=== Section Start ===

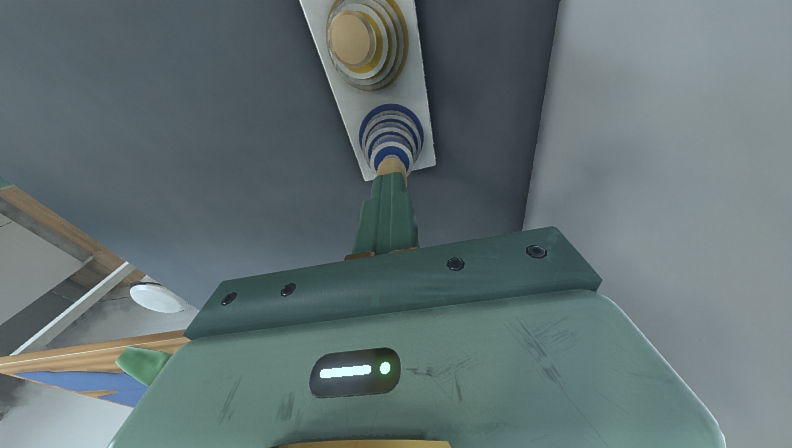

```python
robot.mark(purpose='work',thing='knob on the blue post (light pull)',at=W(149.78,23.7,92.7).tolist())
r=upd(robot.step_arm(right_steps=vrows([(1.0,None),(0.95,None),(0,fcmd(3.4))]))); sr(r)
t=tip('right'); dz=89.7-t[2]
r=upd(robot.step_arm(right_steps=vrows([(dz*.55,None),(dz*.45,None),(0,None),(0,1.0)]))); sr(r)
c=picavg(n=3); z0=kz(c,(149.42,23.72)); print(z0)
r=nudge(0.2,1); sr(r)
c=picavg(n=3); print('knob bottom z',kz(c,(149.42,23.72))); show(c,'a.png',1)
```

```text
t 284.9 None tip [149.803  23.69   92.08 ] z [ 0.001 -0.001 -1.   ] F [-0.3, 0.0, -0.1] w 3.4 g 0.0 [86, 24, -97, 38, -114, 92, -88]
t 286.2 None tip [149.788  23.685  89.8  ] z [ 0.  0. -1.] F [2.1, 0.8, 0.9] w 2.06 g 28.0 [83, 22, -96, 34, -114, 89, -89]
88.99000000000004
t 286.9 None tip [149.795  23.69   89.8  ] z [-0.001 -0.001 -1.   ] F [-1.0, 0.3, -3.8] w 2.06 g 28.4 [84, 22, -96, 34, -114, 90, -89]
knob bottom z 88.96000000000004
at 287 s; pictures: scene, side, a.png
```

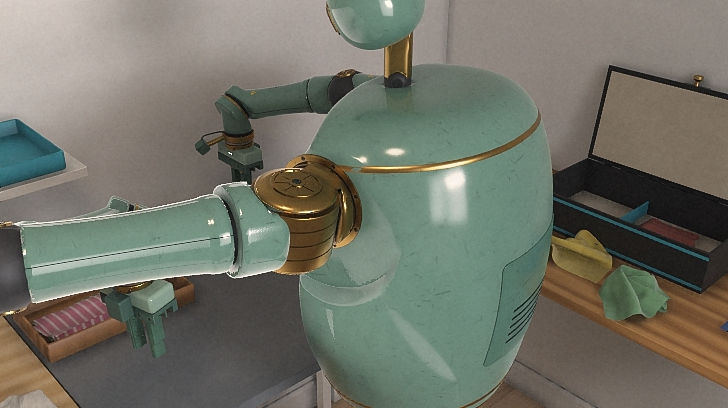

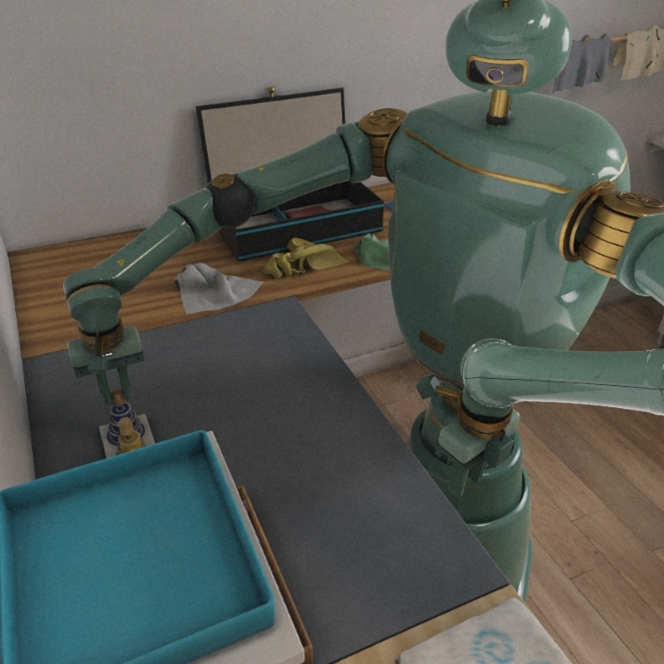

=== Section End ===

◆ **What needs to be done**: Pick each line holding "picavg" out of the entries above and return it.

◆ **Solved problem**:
c=picavg(n=3); z0=kz(c,(149.42,23.72)); print(z0)
c=picavg(n=3); print('knob bottom z',kz(c,(149.42,23.72))); show(c,'a.png',1)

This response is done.